- Location of Cundiyo, New Mexico
- Cundiyo, New Mexico Location in the United States
- Coordinates: 35°57′39″N 105°54′03″W﻿ / ﻿35.96083°N 105.90083°W
- Country: United States
- State: New Mexico
- County: Santa Fe

Area
- • Total: 0.95 sq mi (2.45 km^{2})
- • Land: 0.95 sq mi (2.45 km^{2})
- • Water: 0 sq mi (0.00 km^{2})
- Elevation: 6,683 ft (2,037 m)

Population (2020)
- • Total: 144
- • Density: 152/sq mi (58.8/km^{2})
- Time zone: UTC-7 (Mountain (MST))
- • Summer (DST): UTC-6 (MDT)
- Area code: 505
- FIPS code: 35-19500
- GNIS feature ID: 2408633

= Cundiyo, New Mexico =

Cundiyo is a census-designated place (CDP) in Santa Fe County, New Mexico, United States. It is part of the Santa Fe, New Mexico Metropolitan Statistical Area. As of the 2020 census, Cundiyo had a population of 144. The name means round hill of the little bells in Tewa.

==Geography==

According to the United States Census Bureau, the CDP has a total area of 0.5 sqmi, all land.

==Demographics==

As of the census of 2000, there were 95 people, 39 households, and 26 families residing in the CDP. The population density was 191.5 PD/sqmi. There were 42 housing units at an average density of 84.7 /sqmi. The racial makeup of the CDP was 53.68% White, 41.05% from other races, and 5.26% from two or more races. Hispanic or Latino of any race were 87.37% of the population.

There were 39 households, out of which 35.9% had children under the age of 18 living with them, 51.3% were married couples living together, 10.3% had a female householder with no husband present, and 30.8% were non-families. 30.8% of all households were made up of individuals, and 12.8% had someone living alone who was 65 years of age or older. The average household size was 2.44 and the average family size was 2.93.

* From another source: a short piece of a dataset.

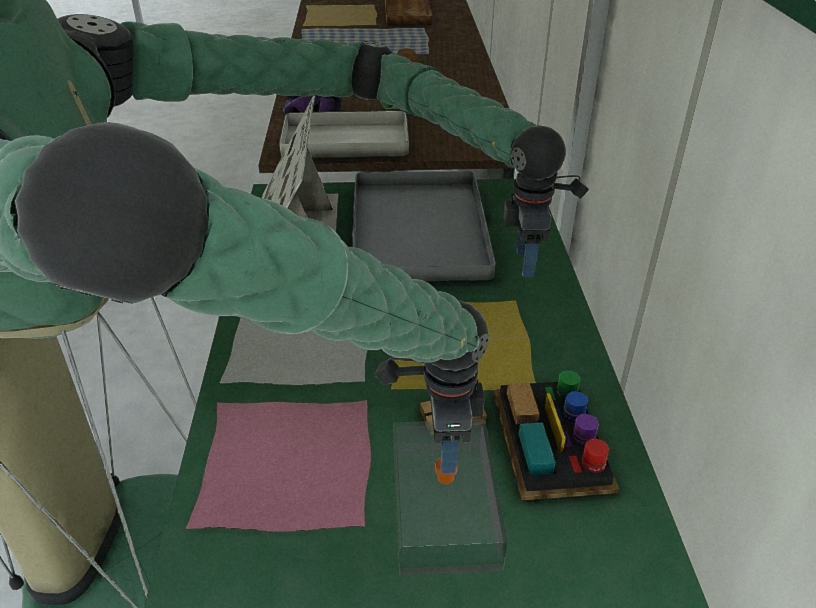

In the CDP, the population was spread out, with 27.4% under the age of 18, 4.2% from 18 to 24, 32.6% from 25 to 44, 22.1% from 45 to 64, and 13.7% who were 65 years of age or older. The median age was 38 years. For every 100 females, there were 111.1 males. For every 100 females age 18 and over, there were 97.1 males.

The median income for a household in the CDP was $48,654, and the median income for a family was $48,654. Males had a median income of $36,250 versus $18,750 for females. The per capita income for the CDP was $18,722. There were 13.6% of families and 14.2% of the population living below the poverty line, including 31.4% of under eighteens and none of those over 64.

Historical population
| Census | Pop. | Note | %± |
| 2020 | 144 |  | — |
U.S. Decennial Census

==Education==
It is zoned to Pojoaque Valley Schools. Pojoaque Valley High School is the zoned comprehensive high school.